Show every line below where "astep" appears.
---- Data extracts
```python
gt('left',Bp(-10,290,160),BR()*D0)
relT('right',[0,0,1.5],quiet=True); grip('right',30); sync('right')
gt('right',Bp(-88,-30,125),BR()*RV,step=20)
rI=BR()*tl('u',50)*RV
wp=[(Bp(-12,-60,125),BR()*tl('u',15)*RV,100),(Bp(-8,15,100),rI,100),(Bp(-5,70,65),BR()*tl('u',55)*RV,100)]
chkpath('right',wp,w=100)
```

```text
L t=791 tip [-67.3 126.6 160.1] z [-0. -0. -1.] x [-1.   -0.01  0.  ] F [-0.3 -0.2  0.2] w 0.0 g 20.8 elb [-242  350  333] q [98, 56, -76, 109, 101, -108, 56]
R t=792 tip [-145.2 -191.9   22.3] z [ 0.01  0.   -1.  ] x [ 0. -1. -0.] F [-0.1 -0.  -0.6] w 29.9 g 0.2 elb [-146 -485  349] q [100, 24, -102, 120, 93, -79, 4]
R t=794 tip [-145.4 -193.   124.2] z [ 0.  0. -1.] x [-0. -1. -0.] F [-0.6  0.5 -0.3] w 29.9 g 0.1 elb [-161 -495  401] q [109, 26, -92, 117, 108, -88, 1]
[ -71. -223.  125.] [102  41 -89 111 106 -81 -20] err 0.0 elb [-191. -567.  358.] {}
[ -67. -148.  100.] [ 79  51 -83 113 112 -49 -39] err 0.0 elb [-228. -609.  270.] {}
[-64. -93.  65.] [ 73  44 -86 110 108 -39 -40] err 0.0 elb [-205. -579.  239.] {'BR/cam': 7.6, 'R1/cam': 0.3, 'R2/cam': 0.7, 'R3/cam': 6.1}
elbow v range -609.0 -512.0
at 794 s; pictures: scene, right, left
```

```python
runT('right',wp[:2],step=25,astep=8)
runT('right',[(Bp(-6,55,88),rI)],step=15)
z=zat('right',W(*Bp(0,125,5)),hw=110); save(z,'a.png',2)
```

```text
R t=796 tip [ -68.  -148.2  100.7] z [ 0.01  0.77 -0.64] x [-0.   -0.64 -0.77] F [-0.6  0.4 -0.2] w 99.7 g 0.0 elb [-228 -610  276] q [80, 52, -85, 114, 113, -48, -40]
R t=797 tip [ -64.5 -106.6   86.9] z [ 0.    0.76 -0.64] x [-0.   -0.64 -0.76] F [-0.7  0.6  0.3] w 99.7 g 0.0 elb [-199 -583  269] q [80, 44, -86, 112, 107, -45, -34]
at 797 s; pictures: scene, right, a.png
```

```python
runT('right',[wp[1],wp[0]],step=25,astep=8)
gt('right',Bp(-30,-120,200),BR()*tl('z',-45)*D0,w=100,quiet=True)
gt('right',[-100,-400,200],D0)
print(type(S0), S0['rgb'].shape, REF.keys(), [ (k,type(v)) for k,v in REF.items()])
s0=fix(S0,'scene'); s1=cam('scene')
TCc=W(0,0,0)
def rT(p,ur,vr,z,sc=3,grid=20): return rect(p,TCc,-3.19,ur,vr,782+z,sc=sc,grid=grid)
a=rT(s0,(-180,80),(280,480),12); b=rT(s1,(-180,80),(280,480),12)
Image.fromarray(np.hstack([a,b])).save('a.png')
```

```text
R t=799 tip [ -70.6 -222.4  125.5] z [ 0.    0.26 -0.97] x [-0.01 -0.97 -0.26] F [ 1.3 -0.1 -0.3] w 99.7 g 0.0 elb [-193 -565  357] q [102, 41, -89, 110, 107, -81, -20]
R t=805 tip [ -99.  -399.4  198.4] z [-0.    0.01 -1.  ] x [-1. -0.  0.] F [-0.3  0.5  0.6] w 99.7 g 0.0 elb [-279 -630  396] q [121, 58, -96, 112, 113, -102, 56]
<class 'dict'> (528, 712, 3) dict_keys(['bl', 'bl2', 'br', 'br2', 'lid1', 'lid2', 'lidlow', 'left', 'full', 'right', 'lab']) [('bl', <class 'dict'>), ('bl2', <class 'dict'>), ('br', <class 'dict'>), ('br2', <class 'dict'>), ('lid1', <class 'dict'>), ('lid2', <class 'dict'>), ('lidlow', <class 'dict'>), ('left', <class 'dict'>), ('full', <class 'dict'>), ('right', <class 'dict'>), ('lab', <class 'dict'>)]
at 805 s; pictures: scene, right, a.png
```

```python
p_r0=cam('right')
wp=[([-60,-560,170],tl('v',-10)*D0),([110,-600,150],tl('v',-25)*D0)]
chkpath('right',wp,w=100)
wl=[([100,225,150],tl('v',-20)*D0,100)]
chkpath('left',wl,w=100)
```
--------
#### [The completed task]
runT('right',wp[:2],step=25,astep=8)
runT('right',[wp[1],wp[0]],step=25,astep=8)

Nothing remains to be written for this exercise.